He said that there was one word that was never used in their house; my mind was flooded with ideas about what that “one word” might be. I think we were all just a little surprised when he said that they never used the word “step,” as in “step-child.” They were all just—“children.” You see—they are a blended family, and that often consists of step-sons, step-daughters, and step-parents; but not this one. I’ve known a lot of blended families and know from other people’s experiences that it can be one of the hardest things on earth to do—to blend two families into one. This family was so successful at it that it was probably eight or nine years before I knew which child was the biological child of which parent. I discovered that truth not because either parent ever told me but by putting two and two together and praying that I came up with four! This must have taken a great deal of determination and love to accomplish. That’s exactly what this young preacher explained in the next 30 minutes of the eulogy he was delivering—that of this mother (not biological). He had begun by saying that there was really nothing to be said about this beautiful lady—that her life had said it all. True—so true!
I had been blessed to know his “Re” (Maria Lorick) for probably nine or ten years and can honestly say that it was not surprising that Maria could pull off this blended-family thing. She was a one-of-a-kind woman who made me want to be a better person! She was one determined woman, and I think she could pull off anything. As is often said of someone with a strong characteristic, “Look in the dictionary; beside the term ‘steel magnolia,’ you will see a picture of Maria.” Tall, always elegant, she even looked the part, even after numerous rounds of chemo had taken her hair once again. Then she would start wearing the big-brimmed hats which always remind me of the genteel women of the South.
But she was tough as nails. Diagnosed with ovarian cancer in May of 2007, she was told that she might see the Christmas of that year. Those who made the diagnosis did not know Maria---or her God! Many of us started grieving in 2007 until we realized that we were wasting our time: Maria had no intention of leaving us just yet! Christmas, 2007, came and went as did Christmas, 2008. Maria was determined to see Christmas, 2009. She was much worse by then, but she was determined to see that holiday. And just for good measure, not only did she see that special day, she threw in an extra month and four days, dying on February 4, 2010. Maria was so close to her God that it wouldn’t surprise me if she had talked Him into giving her those extra days to just show off His power and love!

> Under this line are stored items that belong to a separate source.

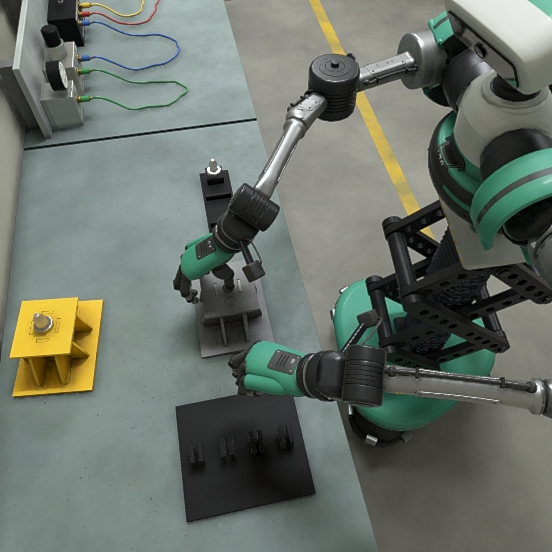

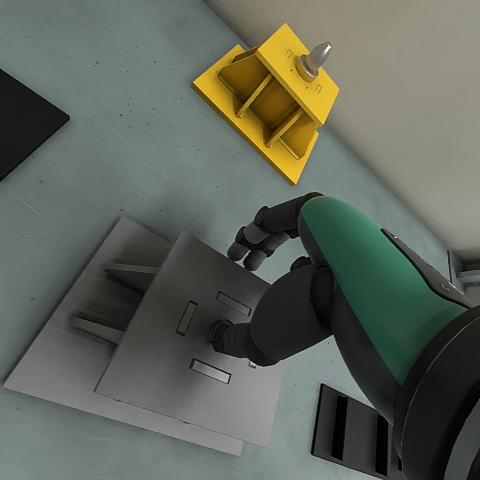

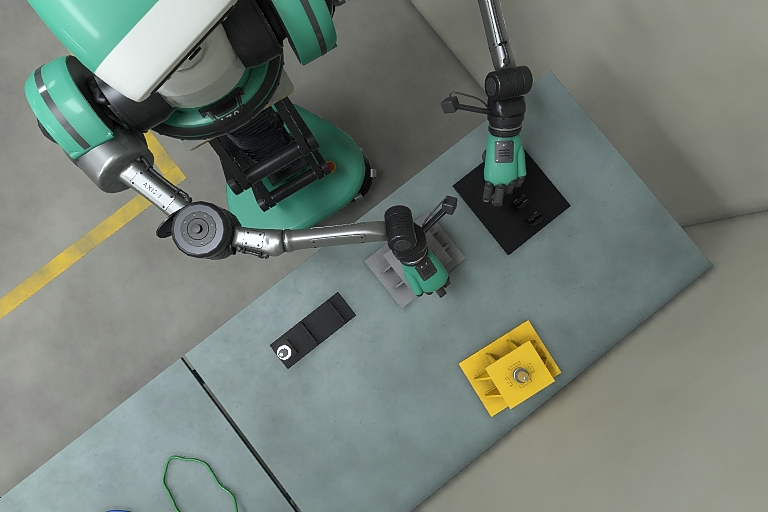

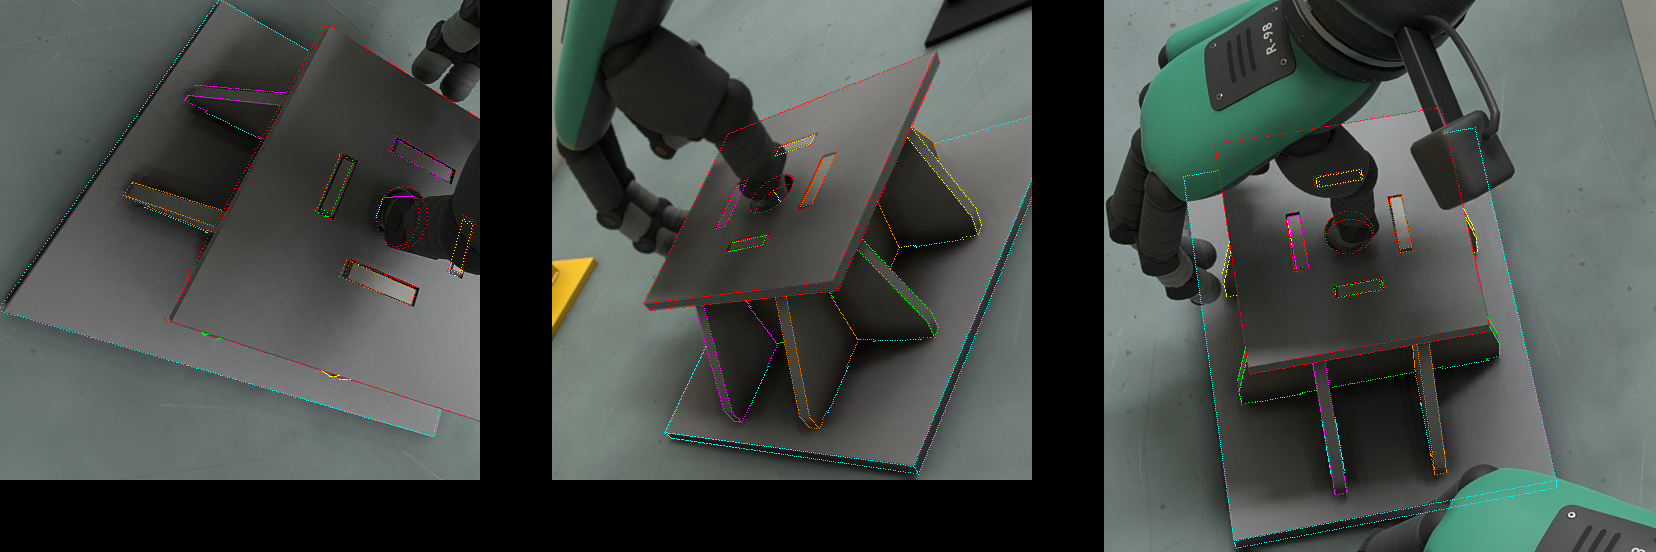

She did a lot of things that she probably shouldn’t have, but she just determined that as long as she was alive, she would be alive! I received this story second-hand, but there is not a doubt in my mind that it’s true. The Lorick family always has a huge Fourth of July party. Maria had had numerous cancer-related surgeries, but she was not about to miss this big party (or anything it offered!) just because of a few little surgeries. Her family tried to talk her out of going down the water slide—wasted breath. In retrospect, I have to laugh at their even trying to do that. It is my understanding that Maria went down the water slide (with her surgeon looking on and praying, I’m sure) singing, “It’s my party, and I’ll slide if I want to.” Just that mental picture makes me smile. Life was good for Maria—even when it wasn’t!
In addition to being tough, she was the most loving person I think I’ve ever known. Throughout all the years I knew her, not one phone conversation ever ended without her saying, “Love you.” Not one visit ended without a hug and her saying, “Love you.” The amazing thing is that I’m sure she always meant it. She had so much of God’s love in her that it just had to come out some way, so she shared it with everyone. Before the funeral, I had told someone that I couldn’t imagine Maria’s ever saying anything bad about anyone; not many of us can claim that one. During the eulogy, the young son/pastor proved my point; he said that his wife had noted that in the ten years that she had been a family member, Maria had never said anything negative to or about anyone. Amazing love! But that was Maria!
I learned so much from her (including how to die and still witness and minister to others) that I could go on and on. I’m going to miss her! We’re all to be striving to emulate Jesus in our everyday lives, and if we’re lucky, at some point in time, we will have a “Maria” in our lives to remind us of what He wants us to be! At the funeral service, the family handed out teal bracelets to remind us of “Ovarian Cancer Awareness.” I wear mine every day to remind me not only to be praying for a cure for that awful disease but of Maria. And there’s just no escaping it: when I think of her, my mind goes to her God—my God! As I said, she makes me want to be a better person!